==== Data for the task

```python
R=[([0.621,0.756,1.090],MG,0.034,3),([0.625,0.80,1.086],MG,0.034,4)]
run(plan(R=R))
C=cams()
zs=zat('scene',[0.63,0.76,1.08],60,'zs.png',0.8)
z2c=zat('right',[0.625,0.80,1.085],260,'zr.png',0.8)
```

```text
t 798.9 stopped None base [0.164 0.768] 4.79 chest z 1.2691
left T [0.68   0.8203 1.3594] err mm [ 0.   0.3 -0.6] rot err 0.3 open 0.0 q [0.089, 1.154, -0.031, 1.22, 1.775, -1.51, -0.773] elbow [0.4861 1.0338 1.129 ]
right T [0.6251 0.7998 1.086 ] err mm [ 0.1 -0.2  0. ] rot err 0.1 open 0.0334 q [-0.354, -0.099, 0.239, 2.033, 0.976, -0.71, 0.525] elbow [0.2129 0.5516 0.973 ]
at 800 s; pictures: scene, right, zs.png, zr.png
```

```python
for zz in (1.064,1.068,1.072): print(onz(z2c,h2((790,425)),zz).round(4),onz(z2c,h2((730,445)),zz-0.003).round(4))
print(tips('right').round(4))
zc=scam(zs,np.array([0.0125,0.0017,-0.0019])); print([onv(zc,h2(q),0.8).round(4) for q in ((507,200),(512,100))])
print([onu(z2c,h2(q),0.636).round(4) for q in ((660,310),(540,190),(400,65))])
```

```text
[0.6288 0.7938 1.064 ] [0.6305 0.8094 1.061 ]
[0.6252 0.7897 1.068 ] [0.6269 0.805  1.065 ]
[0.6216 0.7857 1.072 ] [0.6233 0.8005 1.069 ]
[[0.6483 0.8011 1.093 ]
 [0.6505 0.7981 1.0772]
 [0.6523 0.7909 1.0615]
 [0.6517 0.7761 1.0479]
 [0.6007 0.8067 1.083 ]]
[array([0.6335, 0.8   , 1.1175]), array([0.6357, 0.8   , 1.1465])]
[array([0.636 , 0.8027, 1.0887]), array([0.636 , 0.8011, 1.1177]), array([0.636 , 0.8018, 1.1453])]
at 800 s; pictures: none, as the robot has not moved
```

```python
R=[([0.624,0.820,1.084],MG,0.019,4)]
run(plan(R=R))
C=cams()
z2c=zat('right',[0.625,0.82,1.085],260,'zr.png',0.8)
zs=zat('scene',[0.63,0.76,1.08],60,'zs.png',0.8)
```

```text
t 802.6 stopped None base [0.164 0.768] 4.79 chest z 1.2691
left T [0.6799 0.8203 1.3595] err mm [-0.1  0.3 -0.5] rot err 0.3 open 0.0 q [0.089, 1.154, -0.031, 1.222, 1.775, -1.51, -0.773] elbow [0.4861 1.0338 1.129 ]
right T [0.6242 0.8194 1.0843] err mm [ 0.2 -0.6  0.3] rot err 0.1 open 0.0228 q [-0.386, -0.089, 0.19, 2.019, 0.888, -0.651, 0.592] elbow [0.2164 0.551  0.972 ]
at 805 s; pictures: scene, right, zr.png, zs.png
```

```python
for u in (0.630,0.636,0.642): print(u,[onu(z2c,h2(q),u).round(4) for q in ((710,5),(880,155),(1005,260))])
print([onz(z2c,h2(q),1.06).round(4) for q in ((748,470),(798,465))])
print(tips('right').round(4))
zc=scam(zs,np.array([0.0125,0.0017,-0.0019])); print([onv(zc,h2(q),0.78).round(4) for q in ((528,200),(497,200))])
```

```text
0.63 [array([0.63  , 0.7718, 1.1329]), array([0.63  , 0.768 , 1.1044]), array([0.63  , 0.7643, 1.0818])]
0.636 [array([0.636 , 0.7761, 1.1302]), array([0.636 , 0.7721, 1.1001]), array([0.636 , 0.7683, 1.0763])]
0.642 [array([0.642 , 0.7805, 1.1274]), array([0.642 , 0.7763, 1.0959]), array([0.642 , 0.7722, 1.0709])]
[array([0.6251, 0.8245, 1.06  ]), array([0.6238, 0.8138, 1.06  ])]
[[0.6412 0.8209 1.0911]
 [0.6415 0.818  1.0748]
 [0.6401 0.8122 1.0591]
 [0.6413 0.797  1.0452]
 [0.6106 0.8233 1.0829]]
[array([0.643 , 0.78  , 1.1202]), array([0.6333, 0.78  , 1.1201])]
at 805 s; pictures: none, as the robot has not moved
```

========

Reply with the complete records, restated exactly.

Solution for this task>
```python
R=[([0.621,0.756,1.090],MG,0.034,3),([0.625,0.80,1.086],MG,0.034,4)]
run(plan(R=R))
C=cams()
zs=zat('scene',[0.63,0.76,1.08],60,'zs.png',0.8)
z2c=zat('right',[0.625,0.80,1.085],260,'zr.png',0.8)
```

```text
t 798.9 stopped None base [0.164 0.768] 4.79 chest z 1.2691
left T [0.68   0.8203 1.3594] err mm [ 0.   0.3 -0.6] rot err 0.3 open 0.0 q [0.089, 1.154, -0.031, 1.22, 1.775, -1.51, -0.773] elbow [0.4861 1.0338 1.129 ]
right T [0.6251 0.7998 1.086 ] err mm [ 0.1 -0.2  0. ] rot err 0.1 open 0.0334 q [-0.354, -0.099, 0.239, 2.033, 0.976, -0.71, 0.525] elbow [0.2129 0.5516 0.973 ]
at 800 s; pictures: scene, right, zs.png, zr.png
```

```python
for zz in (1.064,1.068,1.072): print(onz(z2c,h2((790,425)),zz).round(4),onz(z2c,h2((730,445)),zz-0.003).round(4))
print(tips('right').round(4))
zc=scam(zs,np.array([0.0125,0.0017,-0.0019])); print([onv(zc,h2(q),0.8).round(4) for q in ((507,200),(512,100))])
print([onu(z2c,h2(q),0.636).round(4) for q in ((660,310),(540,190),(400,65))])
```

```text
[0.6288 0.7938 1.064 ] [0.6305 0.8094 1.061 ]
[0.6252 0.7897 1.068 ] [0.6269 0.805  1.065 ]
[0.6216 0.7857 1.072 ] [0.6233 0.8005 1.069 ]
[[0.6483 0.8011 1.093 ]
 [0.6505 0.7981 1.0772]
 [0.6523 0.7909 1.0615]
 [0.6517 0.7761 1.0479]
 [0.6007 0.8067 1.083 ]]
[array([0.6335, 0.8   , 1.1175]), array([0.6357, 0.8   , 1.1465])]
[array([0.636 , 0.8027, 1.0887]), array([0.636 , 0.8011, 1.1177]), array([0.636 , 0.8018, 1.1453])]
at 800 s; pictures: none, as the robot has not moved
```

```python
R=[([0.624,0.820,1.084],MG,0.019,4)]
run(plan(R=R))
C=cams()
z2c=zat('right',[0.625,0.82,1.085],260,'zr.png',0.8)
zs=zat('scene',[0.63,0.76,1.08],60,'zs.png',0.8)
```

```text
t 802.6 stopped None base [0.164 0.768] 4.79 chest z 1.2691
left T [0.6799 0.8203 1.3595] err mm [-0.1  0.3 -0.5] rot err 0.3 open 0.0 q [0.089, 1.154, -0.031, 1.222, 1.775, -1.51, -0.773] elbow [0.4861 1.0338 1.129 ]
right T [0.6242 0.8194 1.0843] err mm [ 0.2 -0.6  0.3] rot err 0.1 open 0.0228 q [-0.386, -0.089, 0.19, 2.019, 0.888, -0.651, 0.592] elbow [0.2164 0.551  0.972 ]
at 805 s; pictures: scene, right, zr.png, zs.png
```

```python
for u in (0.630,0.636,0.642): print(u,[onu(z2c,h2(q),u).round(4) for q in ((710,5),(880,155),(1005,260))])
print([onz(z2c,h2(q),1.06).round(4) for q in ((748,470),(798,465))])
print(tips('right').round(4))
zc=scam(zs,np.array([0.0125,0.0017,-0.0019])); print([onv(zc,h2(q),0.78).round(4) for q in ((528,200),(497,200))])
```

```text
0.63 [array([0.63  , 0.7718, 1.1329]), array([0.63  , 0.768 , 1.1044]), array([0.63  , 0.7643, 1.0818])]
0.636 [array([0.636 , 0.7761, 1.1302]), array([0.636 , 0.7721, 1.1001]), array([0.636 , 0.7683, 1.0763])]
0.642 [array([0.642 , 0.7805, 1.1274]), array([0.642 , 0.7763, 1.0959]), array([0.642 , 0.7722, 1.0709])]
[array([0.6251, 0.8245, 1.06  ]), array([0.6238, 0.8138, 1.06  ])]
[[0.6412 0.8209 1.0911]
 [0.6415 0.818  1.0748]
 [0.6401 0.8122 1.0591]
 [0.6413 0.797  1.0452]
 [0.6106 0.8233 1.0829]]
[array([0.643 , 0.78  , 1.1202]), array([0.6333, 0.78  , 1.1201])]
at 805 s; pictures: none, as the robot has not moved
```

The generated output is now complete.